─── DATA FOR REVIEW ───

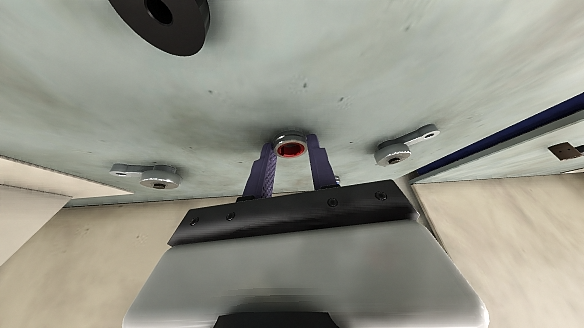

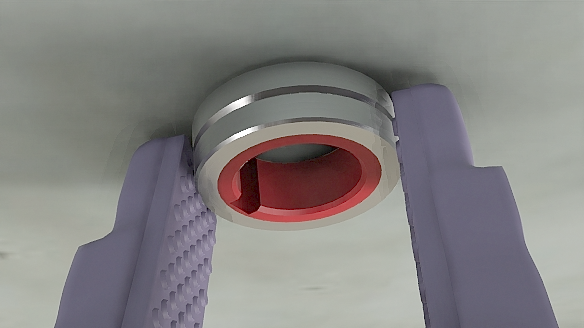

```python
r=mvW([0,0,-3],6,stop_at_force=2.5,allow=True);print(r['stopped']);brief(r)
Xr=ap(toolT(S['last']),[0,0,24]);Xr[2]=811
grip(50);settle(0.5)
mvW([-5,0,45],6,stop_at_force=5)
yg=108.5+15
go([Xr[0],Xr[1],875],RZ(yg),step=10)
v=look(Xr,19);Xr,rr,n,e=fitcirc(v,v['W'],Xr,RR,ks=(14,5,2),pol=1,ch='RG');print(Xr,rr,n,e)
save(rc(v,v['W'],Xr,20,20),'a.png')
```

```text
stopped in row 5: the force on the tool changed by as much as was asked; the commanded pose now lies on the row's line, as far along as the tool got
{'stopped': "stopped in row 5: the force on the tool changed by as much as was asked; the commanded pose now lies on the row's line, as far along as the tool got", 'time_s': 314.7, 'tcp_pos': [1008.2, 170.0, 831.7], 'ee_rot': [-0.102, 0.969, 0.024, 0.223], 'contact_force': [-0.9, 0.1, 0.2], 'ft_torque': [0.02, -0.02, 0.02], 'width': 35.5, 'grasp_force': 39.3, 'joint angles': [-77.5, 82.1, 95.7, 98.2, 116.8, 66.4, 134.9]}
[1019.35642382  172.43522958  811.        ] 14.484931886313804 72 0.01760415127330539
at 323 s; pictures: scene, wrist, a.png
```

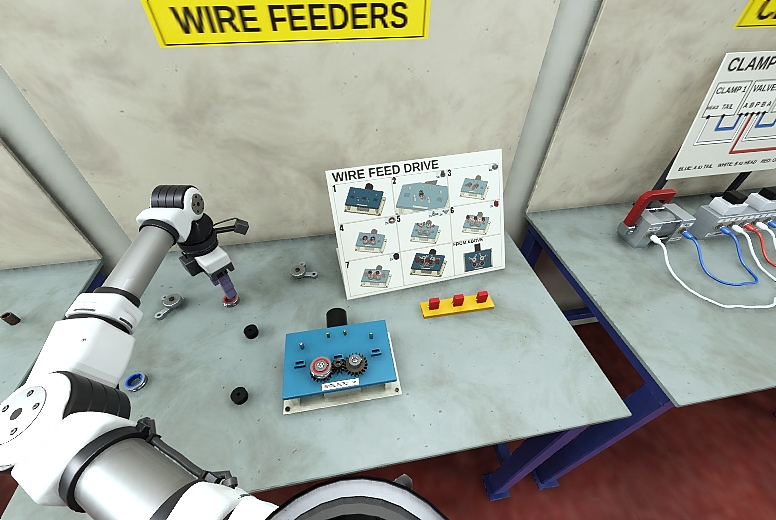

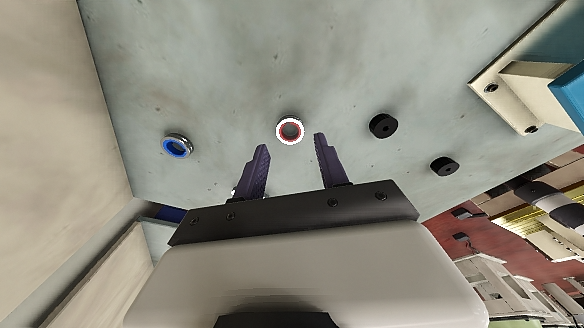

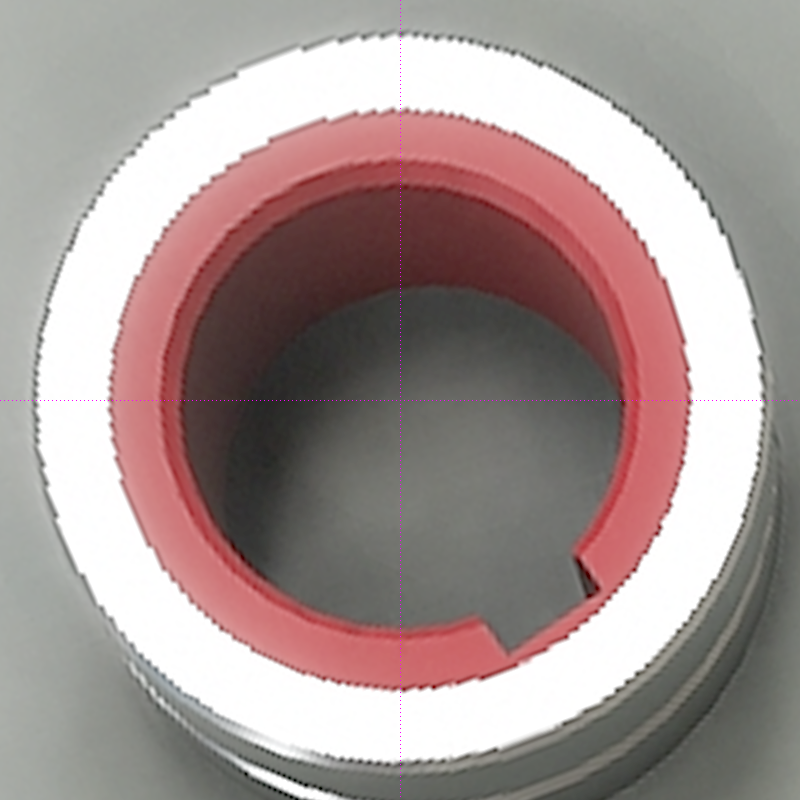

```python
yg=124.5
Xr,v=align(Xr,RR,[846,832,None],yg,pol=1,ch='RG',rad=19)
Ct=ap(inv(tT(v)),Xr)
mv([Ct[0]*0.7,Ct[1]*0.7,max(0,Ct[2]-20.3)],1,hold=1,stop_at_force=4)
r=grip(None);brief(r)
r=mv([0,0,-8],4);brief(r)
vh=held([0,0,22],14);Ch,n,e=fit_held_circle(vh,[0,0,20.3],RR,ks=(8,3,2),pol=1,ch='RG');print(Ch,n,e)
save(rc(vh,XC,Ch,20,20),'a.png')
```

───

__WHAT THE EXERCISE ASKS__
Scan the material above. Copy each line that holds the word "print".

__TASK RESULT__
r=mvW([0,0,-3],6,stop_at_force=2.5,allow=True);print(r['stopped']);brief(r)
v=look(Xr,19);Xr,rr,n,e=fitcirc(v,v['W'],Xr,RR,ks=(14,5,2),pol=1,ch='RG');print(Xr,rr,n,e)
vh=held([0,0,22],14);Ch,n,e=fit_held_circle(vh,[0,0,20.3],RR,ks=(8,3,2),pol=1,ch='RG');print(Ch,n,e)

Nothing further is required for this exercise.